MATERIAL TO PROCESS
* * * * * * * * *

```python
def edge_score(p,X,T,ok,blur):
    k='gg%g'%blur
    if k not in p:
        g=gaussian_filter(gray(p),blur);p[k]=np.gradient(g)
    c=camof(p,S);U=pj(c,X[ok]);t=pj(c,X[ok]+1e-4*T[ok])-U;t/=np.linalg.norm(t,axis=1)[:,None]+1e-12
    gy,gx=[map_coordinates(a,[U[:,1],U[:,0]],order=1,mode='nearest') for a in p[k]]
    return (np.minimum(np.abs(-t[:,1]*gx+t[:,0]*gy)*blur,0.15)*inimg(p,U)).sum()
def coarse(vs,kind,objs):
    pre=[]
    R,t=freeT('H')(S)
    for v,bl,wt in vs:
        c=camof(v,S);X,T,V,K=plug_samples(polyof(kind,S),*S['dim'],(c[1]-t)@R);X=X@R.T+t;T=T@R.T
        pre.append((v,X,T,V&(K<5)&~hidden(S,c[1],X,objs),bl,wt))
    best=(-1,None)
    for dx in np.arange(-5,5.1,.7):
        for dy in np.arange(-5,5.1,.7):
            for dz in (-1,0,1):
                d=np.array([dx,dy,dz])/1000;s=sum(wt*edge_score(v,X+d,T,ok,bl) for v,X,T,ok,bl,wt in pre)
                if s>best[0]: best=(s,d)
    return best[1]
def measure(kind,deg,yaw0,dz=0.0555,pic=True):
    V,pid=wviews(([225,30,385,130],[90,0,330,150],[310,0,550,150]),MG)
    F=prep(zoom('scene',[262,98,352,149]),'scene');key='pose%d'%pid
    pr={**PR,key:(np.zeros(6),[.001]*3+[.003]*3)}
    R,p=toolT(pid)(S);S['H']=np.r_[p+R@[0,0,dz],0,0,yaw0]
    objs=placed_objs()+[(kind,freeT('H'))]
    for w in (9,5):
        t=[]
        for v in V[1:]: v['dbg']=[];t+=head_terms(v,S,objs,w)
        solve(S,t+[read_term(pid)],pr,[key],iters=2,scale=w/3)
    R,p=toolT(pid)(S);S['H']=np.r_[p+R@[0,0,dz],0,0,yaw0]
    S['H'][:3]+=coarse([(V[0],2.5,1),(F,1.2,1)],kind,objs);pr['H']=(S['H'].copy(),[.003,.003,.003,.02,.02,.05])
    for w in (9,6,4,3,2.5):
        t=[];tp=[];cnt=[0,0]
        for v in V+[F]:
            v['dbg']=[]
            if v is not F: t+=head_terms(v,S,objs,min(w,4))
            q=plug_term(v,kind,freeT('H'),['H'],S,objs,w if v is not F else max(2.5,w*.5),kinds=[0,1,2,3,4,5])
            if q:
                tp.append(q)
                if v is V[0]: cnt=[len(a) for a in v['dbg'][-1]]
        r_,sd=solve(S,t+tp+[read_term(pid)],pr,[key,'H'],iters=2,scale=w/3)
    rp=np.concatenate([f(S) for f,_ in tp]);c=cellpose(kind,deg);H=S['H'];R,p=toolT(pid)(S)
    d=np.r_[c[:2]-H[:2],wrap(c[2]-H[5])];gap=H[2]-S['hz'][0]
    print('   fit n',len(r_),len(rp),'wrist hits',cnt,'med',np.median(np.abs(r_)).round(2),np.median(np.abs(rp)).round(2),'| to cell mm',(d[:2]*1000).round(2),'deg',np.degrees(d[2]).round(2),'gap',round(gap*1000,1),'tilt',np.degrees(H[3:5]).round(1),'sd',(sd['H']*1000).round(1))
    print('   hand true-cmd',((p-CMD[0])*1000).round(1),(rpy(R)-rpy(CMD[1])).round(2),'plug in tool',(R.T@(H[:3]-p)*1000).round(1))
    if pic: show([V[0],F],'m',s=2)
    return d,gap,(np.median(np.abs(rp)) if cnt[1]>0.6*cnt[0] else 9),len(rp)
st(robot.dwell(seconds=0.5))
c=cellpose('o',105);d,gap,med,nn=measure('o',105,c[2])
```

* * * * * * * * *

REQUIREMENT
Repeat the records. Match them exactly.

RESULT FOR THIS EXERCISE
```python
def edge_score(p,X,T,ok,blur):
    k='gg%g'%blur
    if k not in p:
        g=gaussian_filter(gray(p),blur);p[k]=np.gradient(g)
    c=camof(p,S);U=pj(c,X[ok]);t=pj(c,X[ok]+1e-4*T[ok])-U;t/=np.linalg.norm(t,axis=1)[:,None]+1e-12
    gy,gx=[map_coordinates(a,[U[:,1],U[:,0]],order=1,mode='nearest') for a in p[k]]
    return (np.minimum(np.abs(-t[:,1]*gx+t[:,0]*gy)*blur,0.15)*inimg(p,U)).sum()
def coarse(vs,kind,objs):
    pre=[]
    R,t=freeT('H')(S)
    for v,bl,wt in vs:
        c=camof(v,S);X,T,V,K=plug_samples(polyof(kind,S),*S['dim'],(c[1]-t)@R);X=X@R.T+t;T=T@R.T
        pre.append((v,X,T,V&(K<5)&~hidden(S,c[1],X,objs),bl,wt))
    best=(-1,None)
    for dx in np.arange(-5,5.1,.7):
        for dy in np.arange(-5,5.1,.7):
            for dz in (-1,0,1):
                d=np.array([dx,dy,dz])/1000;s=sum(wt*edge_score(v,X+d,T,ok,bl) for v,X,T,ok,bl,wt in pre)
                if s>best[0]: best=(s,d)
    return best[1]
def measure(kind,deg,yaw0,dz=0.0555,pic=True):
    V,pid=wviews(([225,30,385,130],[90,0,330,150],[310,0,550,150]),MG)
    F=prep(zoom('scene',[262,98,352,149]),'scene');key='pose%d'%pid
    pr={**PR,key:(np.zeros(6),[.001]*3+[.003]*3)}
    R,p=toolT(pid)(S);S['H']=np.r_[p+R@[0,0,dz],0,0,yaw0]
    objs=placed_objs()+[(kind,freeT('H'))]
    for w in (9,5):
        t=[]
        for v in V[1:]: v['dbg']=[];t+=head_terms(v,S,objs,w)
        solve(S,t+[read_term(pid)],pr,[key],iters=2,scale=w/3)
    R,p=toolT(pid)(S);S['H']=np.r_[p+R@[0,0,dz],0,0,yaw0]
    S['H'][:3]+=coarse([(V[0],2.5,1),(F,1.2,1)],kind,objs);pr['H']=(S['H'].copy(),[.003,.003,.003,.02,.02,.05])
    for w in (9,6,4,3,2.5):
        t=[];tp=[];cnt=[0,0]
        for v in V+[F]:
            v['dbg']=[]
            if v is not F: t+=head_terms(v,S,objs,min(w,4))
            q=plug_term(v,kind,freeT('H'),['H'],S,objs,w if v is not F else max(2.5,w*.5),kinds=[0,1,2,3,4,5])
            if q:
                tp.append(q)
                if v is V[0]: cnt=[len(a) for a in v['dbg'][-1]]
        r_,sd=solve(S,t+tp+[read_term(pid)],pr,[key,'H'],iters=2,scale=w/3)
    rp=np.concatenate([f(S) for f,_ in tp]);c=cellpose(kind,deg);H=S['H'];R,p=toolT(pid)(S)
    d=np.r_[c[:2]-H[:2],wrap(c[2]-H[5])];gap=H[2]-S['hz'][0]
    print('   fit n',len(r_),len(rp),'wrist hits',cnt,'med',np.median(np.abs(r_)).round(2),np.median(np.abs(rp)).round(2),'| to cell mm',(d[:2]*1000).round(2),'deg',np.degrees(d[2]).round(2),'gap',round(gap*1000,1),'tilt',np.degrees(H[3:5]).round(1),'sd',(sd['H']*1000).round(1))
    print('   hand true-cmd',((p-CMD[0])*1000).round(1),(rpy(R)-rpy(CMD[1])).round(2),'plug in tool',(R.T@(H[:3]-p)*1000).round(1))
    if pic: show([V[0],F],'m',s=2)
    return d,gap,(np.median(np.abs(rp)) if cnt[1]>0.6*cnt[0] else 9),len(rp)
st(robot.dwell(seconds=0.5))
c=cellpose('o',105);d,gap,med,nn=measure('o',105,c[2])
```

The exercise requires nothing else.